From, the ultimate progressive rock music website

4 stars One of the obscure 70s US prog bands playing highly sophisticated and interesting music, Yezda Urfa originally recorded "Sacred Baboon" as their sophomore album in 1976, only to have it shelved . It was only in 1989 (some 8 years since the band's break-up) that it was finally released thanks to the Syn-phonic label, which provided the progressive rock world with quite a gift, as "Sacred Baboon" is easily one of the best prog records to come out of America. There is, of course, an issue with originality: as many have pointed out, the band owes a whole lot to Yes and Gentle Giant. The former is most evident in the high-pitched vocals of Rick Rodenbaugh (who, unfortunately, has problems with intonation), and the latter in blatant copying of GG's trademark vocal arrangements.Naturally, both bands are also noticeble influences on the songwriting aspects of the music, GG apparently being the bigger one due to the complex, challenging nature of the compositions.
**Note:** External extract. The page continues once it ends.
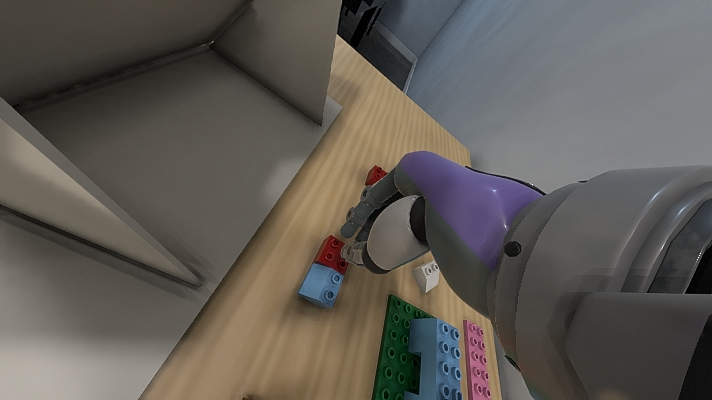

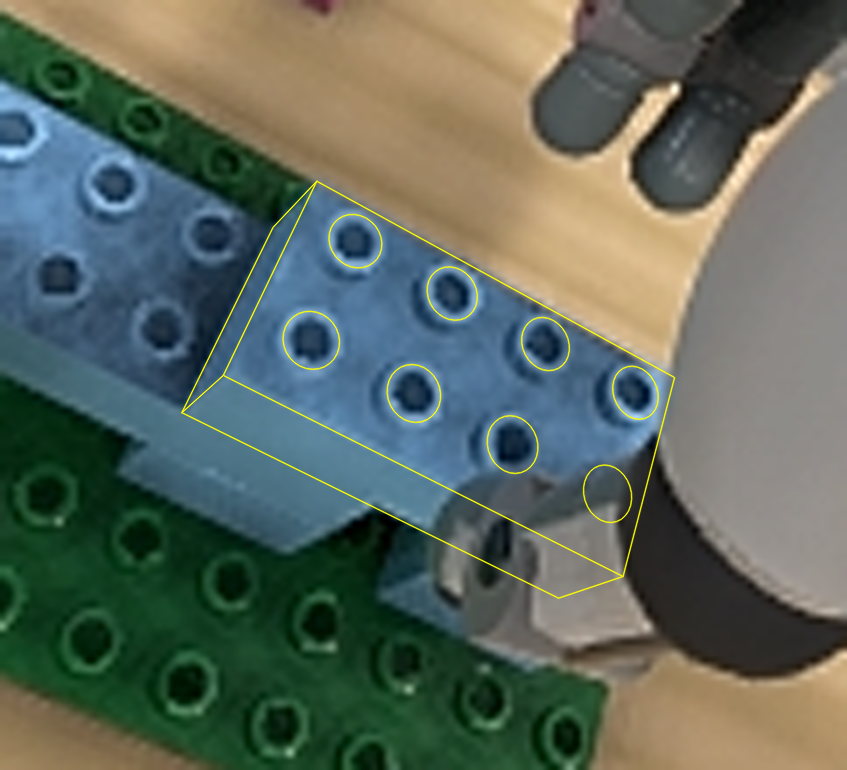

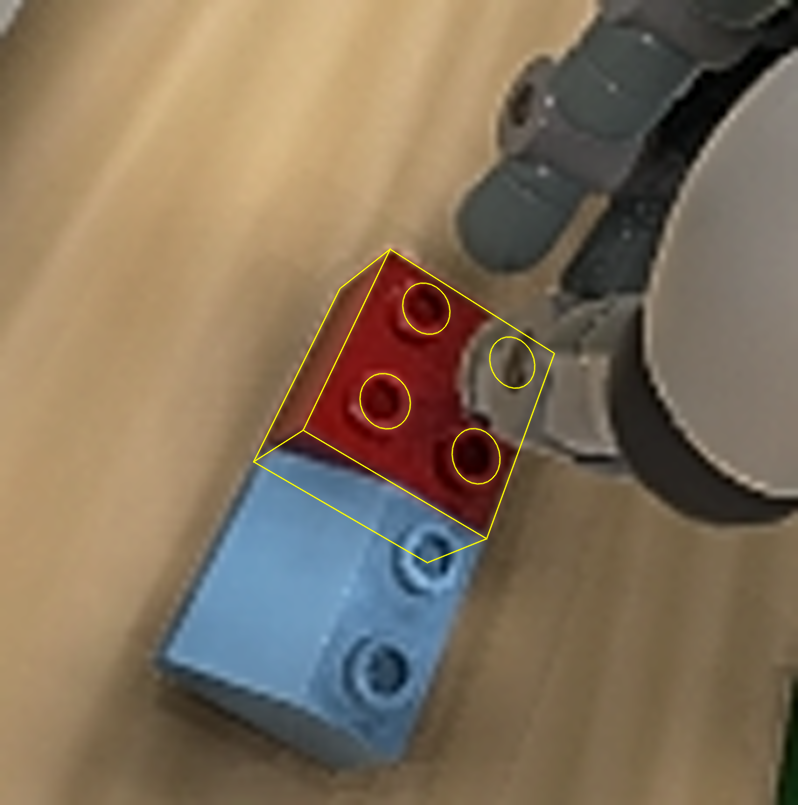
Nevertheless, Yezda Urfa begins the album by sounding more like Yes than Anderson, Wakey and co. ever did themselves - which is what we get with "Give 'Em Some Rawhide Chewies" , an uptempo track particularly reminiscent of "Roundabout" due to it's funky guitar riff and typically Anderson-esque vocal melodies. While it may appeal to some (fans of Yes, mainly), I find it to be "Sacred Baboon" 's weakest song. After the disappointing opening number, the album takes a significant upturn with "Cancer of the band" . The main theme doesn't really grab me, but it's simple and pleasant enough to whistle along to; the song's true strength lies in the intricate instrumental parts that pop up in between the vocal section: in particular, the weird, yet totally catchy interlude first heard around 5:44 is probably my favourite spot on the entire album.

Next comes the 10 minute "Tota in the Moya": after a short propulsive intro an interesting theme with well-crafted tonality changes is established by the guitar, soon joined by Rodenbaugh and the rest of the band; after about 4 minutes, this section is replaced by an even more fascinating instrumental prog excursion featuring outstanding riffs which replace each other practically every few seconds;the song concludes with a major-key verse section - it's considerably simpler and mellower, but the band's complex compositional tendencies still manifest themselves occasionally.
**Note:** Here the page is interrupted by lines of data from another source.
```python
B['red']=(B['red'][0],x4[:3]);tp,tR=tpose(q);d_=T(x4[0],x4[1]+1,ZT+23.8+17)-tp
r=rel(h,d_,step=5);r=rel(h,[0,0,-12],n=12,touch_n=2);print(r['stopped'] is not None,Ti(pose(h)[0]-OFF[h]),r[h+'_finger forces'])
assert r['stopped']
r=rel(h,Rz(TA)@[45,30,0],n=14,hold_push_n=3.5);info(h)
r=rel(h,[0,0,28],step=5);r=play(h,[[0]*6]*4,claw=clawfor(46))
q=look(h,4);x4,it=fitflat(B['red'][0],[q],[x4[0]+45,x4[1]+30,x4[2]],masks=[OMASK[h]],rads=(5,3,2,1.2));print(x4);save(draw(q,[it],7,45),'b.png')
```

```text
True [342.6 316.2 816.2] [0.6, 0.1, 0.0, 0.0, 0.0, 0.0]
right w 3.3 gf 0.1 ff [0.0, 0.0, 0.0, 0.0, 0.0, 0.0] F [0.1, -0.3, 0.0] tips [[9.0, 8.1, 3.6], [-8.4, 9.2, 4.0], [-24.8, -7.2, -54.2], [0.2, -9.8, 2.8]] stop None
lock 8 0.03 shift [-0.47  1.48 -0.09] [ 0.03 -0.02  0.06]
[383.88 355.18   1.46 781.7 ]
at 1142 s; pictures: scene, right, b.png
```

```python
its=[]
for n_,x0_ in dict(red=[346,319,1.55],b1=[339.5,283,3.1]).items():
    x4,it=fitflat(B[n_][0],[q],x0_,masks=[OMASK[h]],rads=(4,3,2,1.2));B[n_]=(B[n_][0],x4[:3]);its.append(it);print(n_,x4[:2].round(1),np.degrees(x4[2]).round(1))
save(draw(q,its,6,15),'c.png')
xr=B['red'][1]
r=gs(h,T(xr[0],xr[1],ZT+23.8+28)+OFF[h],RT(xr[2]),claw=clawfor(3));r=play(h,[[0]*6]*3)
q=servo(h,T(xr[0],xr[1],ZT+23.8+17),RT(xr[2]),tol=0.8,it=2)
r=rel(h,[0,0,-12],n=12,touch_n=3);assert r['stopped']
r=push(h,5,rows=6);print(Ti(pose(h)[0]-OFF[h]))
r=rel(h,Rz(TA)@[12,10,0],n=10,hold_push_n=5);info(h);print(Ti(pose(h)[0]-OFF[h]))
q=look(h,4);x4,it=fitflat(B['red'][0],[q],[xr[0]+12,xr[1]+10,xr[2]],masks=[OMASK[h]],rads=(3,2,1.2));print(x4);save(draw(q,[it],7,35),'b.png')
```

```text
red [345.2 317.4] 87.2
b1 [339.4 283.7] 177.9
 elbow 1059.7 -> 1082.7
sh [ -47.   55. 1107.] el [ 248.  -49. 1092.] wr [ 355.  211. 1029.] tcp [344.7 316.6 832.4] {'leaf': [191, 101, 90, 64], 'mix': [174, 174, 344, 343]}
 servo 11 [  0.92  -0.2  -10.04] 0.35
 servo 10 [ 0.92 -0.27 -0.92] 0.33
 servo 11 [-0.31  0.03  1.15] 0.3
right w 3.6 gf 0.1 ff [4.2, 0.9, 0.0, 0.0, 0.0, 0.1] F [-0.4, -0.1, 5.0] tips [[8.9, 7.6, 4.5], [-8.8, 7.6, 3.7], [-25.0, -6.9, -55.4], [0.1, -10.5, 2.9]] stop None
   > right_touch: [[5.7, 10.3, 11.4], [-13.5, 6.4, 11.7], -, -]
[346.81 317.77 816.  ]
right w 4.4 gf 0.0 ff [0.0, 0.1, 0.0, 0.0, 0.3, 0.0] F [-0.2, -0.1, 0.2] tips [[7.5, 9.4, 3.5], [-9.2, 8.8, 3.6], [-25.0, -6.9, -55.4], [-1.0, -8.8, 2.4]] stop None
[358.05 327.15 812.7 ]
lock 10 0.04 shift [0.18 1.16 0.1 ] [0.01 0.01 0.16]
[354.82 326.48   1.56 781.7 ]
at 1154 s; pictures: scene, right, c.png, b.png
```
"Boris." , a relatively short track guided by Rodenbaugh, is decent, but as the music doesn't really shine when the band is in the accompaniment backseat, it's one of the album's weaker songs.

"Flow Guides Aren't My Bag" is one of the more accessible tracks on the album - and one of the catchiest too, with the sweet harmonic minor melodies and mighty riffing providing a very enjoyable listen (unfortunately, spoiled by yet another bizarre and out-of-place vocal section copied from GG).

I don't consider "(My Doc Told Me I Had), Doggie Head" (what?) to be a highlight, as throughout it's duration it sounds kinda forced and there isn't much to latch onto. Nevertheless, fans of awkward time sigs, "difficult" music and frighteningly weird song titles should love this one as well.

And finally, we have another strong prog number in "3, Almost 4, 6 Yeah". The intro theme is my favorite part of the (practically instrumental) song, but, once again, there is a great deal of mighty riffing throughout, even augmented by a guitar-based classical interlude.

Overall, one of the most creative and adventurous statements of 70s prog rock. To some, the compositions may appear too frantic and overdone (they frequently are), but those who appreciate interesting, challenging music should love this album.